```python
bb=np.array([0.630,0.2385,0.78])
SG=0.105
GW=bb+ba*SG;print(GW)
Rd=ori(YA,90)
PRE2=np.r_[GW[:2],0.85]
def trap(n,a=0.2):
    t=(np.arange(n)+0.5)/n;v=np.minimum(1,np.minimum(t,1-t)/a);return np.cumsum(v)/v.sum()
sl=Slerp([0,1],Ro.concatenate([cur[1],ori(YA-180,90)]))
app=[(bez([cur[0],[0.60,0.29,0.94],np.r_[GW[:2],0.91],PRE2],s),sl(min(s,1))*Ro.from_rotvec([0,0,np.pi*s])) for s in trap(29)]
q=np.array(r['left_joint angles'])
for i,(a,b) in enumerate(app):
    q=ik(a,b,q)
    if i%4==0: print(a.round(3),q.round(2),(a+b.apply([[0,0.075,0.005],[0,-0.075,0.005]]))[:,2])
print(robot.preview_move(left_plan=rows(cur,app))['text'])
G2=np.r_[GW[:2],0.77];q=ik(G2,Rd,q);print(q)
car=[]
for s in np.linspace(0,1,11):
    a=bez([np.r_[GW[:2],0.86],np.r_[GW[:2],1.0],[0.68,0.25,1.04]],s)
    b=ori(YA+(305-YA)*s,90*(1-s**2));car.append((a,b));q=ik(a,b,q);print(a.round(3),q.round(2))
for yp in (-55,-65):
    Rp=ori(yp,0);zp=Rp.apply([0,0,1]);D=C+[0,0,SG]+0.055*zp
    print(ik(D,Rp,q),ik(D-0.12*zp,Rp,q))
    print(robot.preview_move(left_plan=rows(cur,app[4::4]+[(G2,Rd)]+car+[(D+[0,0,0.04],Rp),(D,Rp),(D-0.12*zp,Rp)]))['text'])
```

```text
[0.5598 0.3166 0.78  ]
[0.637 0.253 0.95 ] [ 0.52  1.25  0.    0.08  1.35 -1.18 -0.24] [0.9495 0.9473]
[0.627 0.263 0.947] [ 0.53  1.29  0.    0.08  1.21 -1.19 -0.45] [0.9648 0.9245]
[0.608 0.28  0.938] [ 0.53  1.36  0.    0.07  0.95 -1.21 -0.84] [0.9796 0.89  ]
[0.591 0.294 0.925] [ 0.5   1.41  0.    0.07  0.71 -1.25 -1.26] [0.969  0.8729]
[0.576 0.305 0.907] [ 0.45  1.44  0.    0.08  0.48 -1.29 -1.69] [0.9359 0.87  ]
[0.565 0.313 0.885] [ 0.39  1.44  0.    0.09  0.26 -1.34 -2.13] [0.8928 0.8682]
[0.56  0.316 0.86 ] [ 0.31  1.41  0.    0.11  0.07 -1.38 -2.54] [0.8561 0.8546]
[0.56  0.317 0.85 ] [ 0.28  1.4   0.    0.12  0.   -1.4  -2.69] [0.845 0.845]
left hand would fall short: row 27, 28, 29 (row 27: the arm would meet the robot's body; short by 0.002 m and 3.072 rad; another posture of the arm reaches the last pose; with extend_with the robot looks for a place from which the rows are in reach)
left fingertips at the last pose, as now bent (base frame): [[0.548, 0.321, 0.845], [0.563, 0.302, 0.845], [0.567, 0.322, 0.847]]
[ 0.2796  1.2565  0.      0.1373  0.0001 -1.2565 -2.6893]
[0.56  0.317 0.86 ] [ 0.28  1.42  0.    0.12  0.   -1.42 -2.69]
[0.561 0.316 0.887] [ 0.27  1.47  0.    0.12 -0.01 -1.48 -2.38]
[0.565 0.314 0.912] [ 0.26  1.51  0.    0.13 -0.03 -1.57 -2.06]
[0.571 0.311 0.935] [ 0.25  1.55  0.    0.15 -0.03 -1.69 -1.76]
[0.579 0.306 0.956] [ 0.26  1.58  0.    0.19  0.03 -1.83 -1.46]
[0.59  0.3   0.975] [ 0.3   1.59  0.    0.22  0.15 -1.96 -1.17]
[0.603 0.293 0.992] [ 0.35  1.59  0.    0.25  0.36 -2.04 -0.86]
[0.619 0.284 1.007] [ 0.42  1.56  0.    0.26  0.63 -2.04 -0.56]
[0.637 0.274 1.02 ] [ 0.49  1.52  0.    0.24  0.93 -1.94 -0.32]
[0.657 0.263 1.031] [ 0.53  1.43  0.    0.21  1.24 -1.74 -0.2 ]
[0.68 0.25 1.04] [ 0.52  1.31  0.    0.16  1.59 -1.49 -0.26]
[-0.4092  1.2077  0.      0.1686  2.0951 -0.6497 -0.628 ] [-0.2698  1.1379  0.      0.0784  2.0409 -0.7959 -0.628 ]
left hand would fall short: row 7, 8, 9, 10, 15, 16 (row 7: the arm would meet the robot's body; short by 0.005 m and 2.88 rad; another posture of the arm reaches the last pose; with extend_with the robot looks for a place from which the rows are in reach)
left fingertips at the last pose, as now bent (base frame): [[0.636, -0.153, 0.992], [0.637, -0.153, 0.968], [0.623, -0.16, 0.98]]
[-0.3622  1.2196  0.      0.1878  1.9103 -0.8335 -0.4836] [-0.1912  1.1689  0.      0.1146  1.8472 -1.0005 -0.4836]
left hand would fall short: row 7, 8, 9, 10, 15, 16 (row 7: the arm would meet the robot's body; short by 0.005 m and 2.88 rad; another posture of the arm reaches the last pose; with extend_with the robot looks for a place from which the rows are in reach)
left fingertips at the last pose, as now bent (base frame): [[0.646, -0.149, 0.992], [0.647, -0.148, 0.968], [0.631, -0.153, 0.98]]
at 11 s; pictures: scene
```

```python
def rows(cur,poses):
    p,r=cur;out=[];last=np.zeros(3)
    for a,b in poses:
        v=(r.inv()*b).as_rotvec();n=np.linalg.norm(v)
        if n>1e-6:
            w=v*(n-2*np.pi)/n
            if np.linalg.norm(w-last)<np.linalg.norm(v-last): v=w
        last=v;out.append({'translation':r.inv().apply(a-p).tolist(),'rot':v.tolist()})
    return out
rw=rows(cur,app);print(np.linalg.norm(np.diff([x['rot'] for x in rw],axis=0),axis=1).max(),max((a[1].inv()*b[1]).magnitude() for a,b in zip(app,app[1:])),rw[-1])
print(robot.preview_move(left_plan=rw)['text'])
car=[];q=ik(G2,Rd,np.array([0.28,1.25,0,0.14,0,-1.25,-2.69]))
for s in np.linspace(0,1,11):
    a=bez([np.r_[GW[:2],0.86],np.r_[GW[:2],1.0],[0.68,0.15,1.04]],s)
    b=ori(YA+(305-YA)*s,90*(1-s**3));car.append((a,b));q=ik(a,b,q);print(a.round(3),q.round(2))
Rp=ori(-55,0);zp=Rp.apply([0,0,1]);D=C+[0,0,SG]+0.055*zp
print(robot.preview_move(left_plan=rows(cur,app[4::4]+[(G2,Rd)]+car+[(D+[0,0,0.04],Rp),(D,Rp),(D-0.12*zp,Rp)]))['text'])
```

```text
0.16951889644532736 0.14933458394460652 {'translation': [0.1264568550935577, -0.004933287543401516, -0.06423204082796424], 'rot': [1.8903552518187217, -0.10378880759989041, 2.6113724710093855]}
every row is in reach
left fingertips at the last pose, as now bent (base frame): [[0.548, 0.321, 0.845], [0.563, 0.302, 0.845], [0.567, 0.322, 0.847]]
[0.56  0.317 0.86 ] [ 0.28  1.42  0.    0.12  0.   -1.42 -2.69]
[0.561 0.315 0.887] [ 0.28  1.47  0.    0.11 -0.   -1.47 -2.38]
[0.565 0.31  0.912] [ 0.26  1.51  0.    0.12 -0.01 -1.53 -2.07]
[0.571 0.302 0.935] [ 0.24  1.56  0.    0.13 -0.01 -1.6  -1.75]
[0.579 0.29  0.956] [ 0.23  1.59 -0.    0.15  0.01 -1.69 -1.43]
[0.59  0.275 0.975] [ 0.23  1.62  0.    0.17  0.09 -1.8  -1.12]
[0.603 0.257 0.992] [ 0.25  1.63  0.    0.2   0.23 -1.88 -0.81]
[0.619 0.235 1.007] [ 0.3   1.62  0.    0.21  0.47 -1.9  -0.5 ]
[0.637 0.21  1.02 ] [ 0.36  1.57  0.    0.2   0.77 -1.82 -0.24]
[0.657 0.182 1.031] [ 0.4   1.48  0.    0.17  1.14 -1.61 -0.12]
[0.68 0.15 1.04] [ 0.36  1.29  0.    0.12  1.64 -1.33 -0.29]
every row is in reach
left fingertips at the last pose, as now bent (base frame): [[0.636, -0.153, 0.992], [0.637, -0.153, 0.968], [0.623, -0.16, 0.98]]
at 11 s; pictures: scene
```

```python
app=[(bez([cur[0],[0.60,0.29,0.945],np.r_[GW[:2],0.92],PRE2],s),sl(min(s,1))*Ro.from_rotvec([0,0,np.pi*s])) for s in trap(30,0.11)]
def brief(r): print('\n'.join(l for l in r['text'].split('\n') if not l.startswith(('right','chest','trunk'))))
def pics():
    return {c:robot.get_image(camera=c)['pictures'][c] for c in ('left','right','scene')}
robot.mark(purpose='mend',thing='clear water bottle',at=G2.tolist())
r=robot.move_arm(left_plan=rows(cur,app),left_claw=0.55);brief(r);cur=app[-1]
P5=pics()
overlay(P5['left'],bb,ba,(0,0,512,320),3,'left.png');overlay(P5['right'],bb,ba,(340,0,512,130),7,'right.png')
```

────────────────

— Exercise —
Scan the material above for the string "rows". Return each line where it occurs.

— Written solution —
print(robot.preview_move(left_plan=rows(cur,app))['text'])
    print(robot.preview_move(left_plan=rows(cur,app[4::4]+[(G2,Rd)]+car+[(D+[0,0,0.04],Rp),(D,Rp),(D-0.12*zp,Rp)]))['text'])
left hand would fall short: row 27, 28, 29 (row 27: the arm would meet the robot's body; short by 0.002 m and 3.072 rad; another posture of the arm reaches the last pose; with extend_with the robot looks for a place from which the rows are in reach)
left hand would fall short: row 7, 8, 9, 10, 15, 16 (row 7: the arm would meet the robot's body; short by 0.005 m and 2.88 rad; another posture of the arm reaches the last pose; with extend_with the robot looks for a place from which the rows are in reach)
left hand would fall short: row 7, 8, 9, 10, 15, 16 (row 7: the arm would meet the robot's body; short by 0.005 m and 2.88 rad; another posture of the arm reaches the last pose; with extend_with the robot looks for a place from which the rows are in reach)
def rows(cur,poses):
rw=rows(cur,app);print(np.linalg.norm(np.diff([x['rot'] for x in rw],axis=0),axis=1).max(),max((a[1].inv()*b[1]).magnitude() for a,b in zip(app,app[1:])),rw[-1])
print(robot.preview_move(left_plan=rows(cur,app[4::4]+[(G2,Rd)]+car+[(D+[0,0,0.04],Rp),(D,Rp),(D-0.12*zp,Rp)]))['text'])
r=robot.move_arm(left_plan=rows(cur,app),left_claw=0.55);brief(r);cur=app[-1]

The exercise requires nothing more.